Partly false claim: Ebola, SARS, swine flu and zika outbreaks happened when Obama was in office, “nothing was canceled, suspended and stock market was smooth sailing” 

Posts on social media claim that the Ebola, SARS, swine flu and Zika outbreaks happened when former President Barack Obama was in office, and that “nothing was canceled, suspended and stock market was smooth sailing.” (here) This claim is partly false.  


It is true that the 2014-2016 Ebola (EVD) outbreak in West Africa (here) coincided with Obama’s presidency. But only 11 people were treated for Ebola in the U.S. during the 2014-2016 epidemic (here).  

Despite the limited scope of Ebola within the U.S., U.S. stocks dropped more than 1 percent on October 1, 2014 as the first diagnosis of Ebola in a patient in the United States spooked investors (here). On October 13, 2014, Reuters reported that “the S&P 500 dropped more than 1 percent and posted its worst three-day slide since November 2011… following worries that global economic weakness [would] dampen U.S. earnings, along with concern about the spread of Ebola.” (here) 


The severe acute respiratory syndrome (SARS) epidemic, which affected 26 countries and led to over 8,000 cases in 2003 (here), did not coincide with the years of Obama’s presidency (2009-2017).  


It is true that the H1N1 (swine flu) pandemic, which occurred between 2009 and 2010, coincided with Obama’s presidency (here).  

It is incorrect to say that nothing was consequently canceled, or that the stock market was “smooth sailing” while this pandemic unfolded. According to the National Institutes of Health (NIH), “when novel influenza H1N1 emerged suddenly in 2009, it was not surprising that over 726 K-12 schools in the United States closed” (here). On May 2, 2009, President Obama in his weekly address to the nation reminded Americans of the CDC’s recommendation that “schools and childcare facilities with confirmed cases of the virus close for up to fourteen days.” (here) 

For the first five months of the pandemic, which began in the U.S. in April 2009 and ended in August 2010, the U.S. was still in the midst of the Great Recession (here) though the S&P 500 did grow 65 percent between March 9 and December 30, 2009 (here). 

At the beginning of the H1N1 outbreak, U.S. stock index futures traded lower as worries linked to a global swine flu outbreak added to U.S. bank stress-test jitters (here). The same day, Reuters also reported that “stocks worldwide and oil prices fell… on fears that a possible flu pandemic could further weaken a global economy thrown into recession by a financial crisis.” (here) 


It is true that the 2015-2016 outbreak of Zika virus coincided with Obama’s presidency (here). In 2015, there were 62 symptomatic Zika virus disease cases reported in U.S. states and 10 reported in U.S. territories (here). In 2016, there were 5,168 symptomatic Zika virus disease cases reported in U.S. states and 36,512 reported in U.S. territories (here). 

Zika is mostly spread by infected mosquitoes, but the virus can also be passed during pregnancy from a mother to her fetus, through sexual intercourse, through blood transfusion, and through certain “healthcare and laboratory setting exposure” (here). Due to more limited means of transmission, the actions the U.S. has taken in response to COVID-19 would not have been necessary or comparable to the risk posed by Zika.  

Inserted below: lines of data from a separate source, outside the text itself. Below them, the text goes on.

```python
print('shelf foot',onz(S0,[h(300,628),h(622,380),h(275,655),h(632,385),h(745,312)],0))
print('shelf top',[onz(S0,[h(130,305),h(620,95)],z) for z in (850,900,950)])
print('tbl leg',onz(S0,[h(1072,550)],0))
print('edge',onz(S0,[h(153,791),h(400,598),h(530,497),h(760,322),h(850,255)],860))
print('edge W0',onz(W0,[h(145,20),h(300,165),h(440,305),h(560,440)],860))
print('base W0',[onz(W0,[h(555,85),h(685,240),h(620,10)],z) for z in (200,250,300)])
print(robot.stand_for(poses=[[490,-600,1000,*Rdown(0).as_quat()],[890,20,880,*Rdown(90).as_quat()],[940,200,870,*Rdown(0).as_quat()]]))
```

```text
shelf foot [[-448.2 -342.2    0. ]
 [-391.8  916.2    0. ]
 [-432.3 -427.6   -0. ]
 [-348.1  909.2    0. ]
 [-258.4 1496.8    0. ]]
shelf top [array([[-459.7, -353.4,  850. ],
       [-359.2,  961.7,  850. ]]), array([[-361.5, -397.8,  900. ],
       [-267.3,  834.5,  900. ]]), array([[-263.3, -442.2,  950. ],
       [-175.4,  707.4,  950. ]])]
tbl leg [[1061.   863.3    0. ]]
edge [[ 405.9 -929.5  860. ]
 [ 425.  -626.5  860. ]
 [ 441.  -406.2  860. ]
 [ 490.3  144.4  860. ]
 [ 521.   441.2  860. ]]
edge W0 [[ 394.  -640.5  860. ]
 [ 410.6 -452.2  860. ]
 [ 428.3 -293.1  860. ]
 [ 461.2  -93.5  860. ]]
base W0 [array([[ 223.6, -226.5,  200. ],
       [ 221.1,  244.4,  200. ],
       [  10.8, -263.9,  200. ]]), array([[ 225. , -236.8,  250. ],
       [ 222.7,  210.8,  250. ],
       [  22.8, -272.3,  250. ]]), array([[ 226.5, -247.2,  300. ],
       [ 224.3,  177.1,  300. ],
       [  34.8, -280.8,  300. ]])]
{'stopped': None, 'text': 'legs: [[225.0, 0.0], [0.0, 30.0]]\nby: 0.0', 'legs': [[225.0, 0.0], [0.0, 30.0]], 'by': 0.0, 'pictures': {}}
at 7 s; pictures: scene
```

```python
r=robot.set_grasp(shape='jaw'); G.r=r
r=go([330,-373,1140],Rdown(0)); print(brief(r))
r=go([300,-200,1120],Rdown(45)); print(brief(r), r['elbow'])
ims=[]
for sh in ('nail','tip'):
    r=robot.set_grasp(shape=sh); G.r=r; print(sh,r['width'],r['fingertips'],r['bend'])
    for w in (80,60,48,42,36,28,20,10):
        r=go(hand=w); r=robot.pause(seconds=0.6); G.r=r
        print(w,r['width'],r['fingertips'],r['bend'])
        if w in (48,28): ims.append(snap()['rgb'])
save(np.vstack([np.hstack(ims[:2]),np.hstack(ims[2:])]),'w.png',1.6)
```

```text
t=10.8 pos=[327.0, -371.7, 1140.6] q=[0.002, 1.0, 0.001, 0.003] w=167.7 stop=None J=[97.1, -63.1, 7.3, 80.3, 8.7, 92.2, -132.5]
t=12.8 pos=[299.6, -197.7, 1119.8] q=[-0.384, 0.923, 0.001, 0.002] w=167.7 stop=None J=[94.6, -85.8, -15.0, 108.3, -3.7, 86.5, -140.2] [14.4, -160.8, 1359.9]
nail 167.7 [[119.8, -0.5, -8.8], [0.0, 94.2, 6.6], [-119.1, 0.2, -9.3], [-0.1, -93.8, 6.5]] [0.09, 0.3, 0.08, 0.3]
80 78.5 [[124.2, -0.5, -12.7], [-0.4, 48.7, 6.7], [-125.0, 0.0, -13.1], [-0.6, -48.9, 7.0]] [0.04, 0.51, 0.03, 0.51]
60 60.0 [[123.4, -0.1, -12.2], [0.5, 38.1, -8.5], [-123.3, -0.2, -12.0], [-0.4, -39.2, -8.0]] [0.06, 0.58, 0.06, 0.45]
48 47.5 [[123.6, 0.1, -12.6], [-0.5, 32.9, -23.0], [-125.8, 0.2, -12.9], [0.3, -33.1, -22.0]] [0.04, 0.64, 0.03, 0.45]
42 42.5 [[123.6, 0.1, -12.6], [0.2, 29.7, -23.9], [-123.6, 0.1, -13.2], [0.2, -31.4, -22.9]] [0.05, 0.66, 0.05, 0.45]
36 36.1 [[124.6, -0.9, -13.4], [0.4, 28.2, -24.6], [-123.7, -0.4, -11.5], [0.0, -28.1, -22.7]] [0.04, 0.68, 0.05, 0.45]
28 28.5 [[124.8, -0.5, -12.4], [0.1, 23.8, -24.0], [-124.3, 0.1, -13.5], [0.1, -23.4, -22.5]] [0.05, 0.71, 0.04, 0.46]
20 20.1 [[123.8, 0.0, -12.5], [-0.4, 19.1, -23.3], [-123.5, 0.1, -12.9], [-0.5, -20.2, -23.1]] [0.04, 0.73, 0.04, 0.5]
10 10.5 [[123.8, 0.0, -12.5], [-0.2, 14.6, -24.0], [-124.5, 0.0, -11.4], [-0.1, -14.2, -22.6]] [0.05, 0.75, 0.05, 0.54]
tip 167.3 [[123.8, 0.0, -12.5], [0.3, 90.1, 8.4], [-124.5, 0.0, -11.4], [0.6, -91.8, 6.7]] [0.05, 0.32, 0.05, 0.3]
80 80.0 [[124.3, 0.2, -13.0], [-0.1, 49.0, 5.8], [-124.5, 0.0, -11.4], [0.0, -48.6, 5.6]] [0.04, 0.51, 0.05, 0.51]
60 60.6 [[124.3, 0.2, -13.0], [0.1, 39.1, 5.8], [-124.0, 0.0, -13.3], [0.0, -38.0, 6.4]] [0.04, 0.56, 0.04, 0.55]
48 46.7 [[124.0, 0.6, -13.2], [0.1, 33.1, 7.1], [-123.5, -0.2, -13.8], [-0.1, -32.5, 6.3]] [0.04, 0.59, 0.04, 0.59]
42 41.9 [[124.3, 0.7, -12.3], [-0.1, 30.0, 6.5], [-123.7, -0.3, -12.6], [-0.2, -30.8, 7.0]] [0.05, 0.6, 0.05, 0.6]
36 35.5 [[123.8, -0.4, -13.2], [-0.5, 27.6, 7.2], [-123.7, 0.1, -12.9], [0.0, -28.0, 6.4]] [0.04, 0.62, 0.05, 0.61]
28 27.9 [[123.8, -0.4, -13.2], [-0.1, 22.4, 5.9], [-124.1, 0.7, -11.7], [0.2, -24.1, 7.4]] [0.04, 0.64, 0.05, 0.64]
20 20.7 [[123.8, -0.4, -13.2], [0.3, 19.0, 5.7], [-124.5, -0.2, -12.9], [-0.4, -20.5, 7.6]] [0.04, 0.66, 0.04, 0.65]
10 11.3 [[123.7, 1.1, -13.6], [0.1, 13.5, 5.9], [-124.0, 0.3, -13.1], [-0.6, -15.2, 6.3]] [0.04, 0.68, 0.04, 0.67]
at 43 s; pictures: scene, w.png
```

As part of his response to the Zika virus, President Obama “called on Congress to provide emergency funding to combat this disease, including to: speed the development of a vaccine; allow people – especially pregnant women – to more easily get tested and get a prompt result; and ensure that states and communities – particularly those in the South that have experienced local outbreaks of dengue and chikungunya in the past – have the resources they need to fight the mosquito that carries this virus.” (here) 

Effects on the U.S. stock market were more limited in the case of Zika. On February 1, 2016, the Dow Jones transportation average fell 2.9 percent, and hit a session low in late trading following news of the first U.S. transmission of the Zika virus (here). According to CNBC (here), while the global stocks dropped about 6% after the Zika outbreak “took off”, after six months it bounced back and was down only about 0.6%. 


Partly false: Only swine flu (H1N1), Ebola and Zika happened during Barack Obama’s presidency, not SARS; schools did close due to the H1N1 pandemic of 2009-2010; there was some reported impact on the stock market during these outbreaks. The differing characteristics of the named outbreaks - including the numbers affected in the U.S. and the ease of transmission - do not allow for meaningful direct comparison with COVID-19.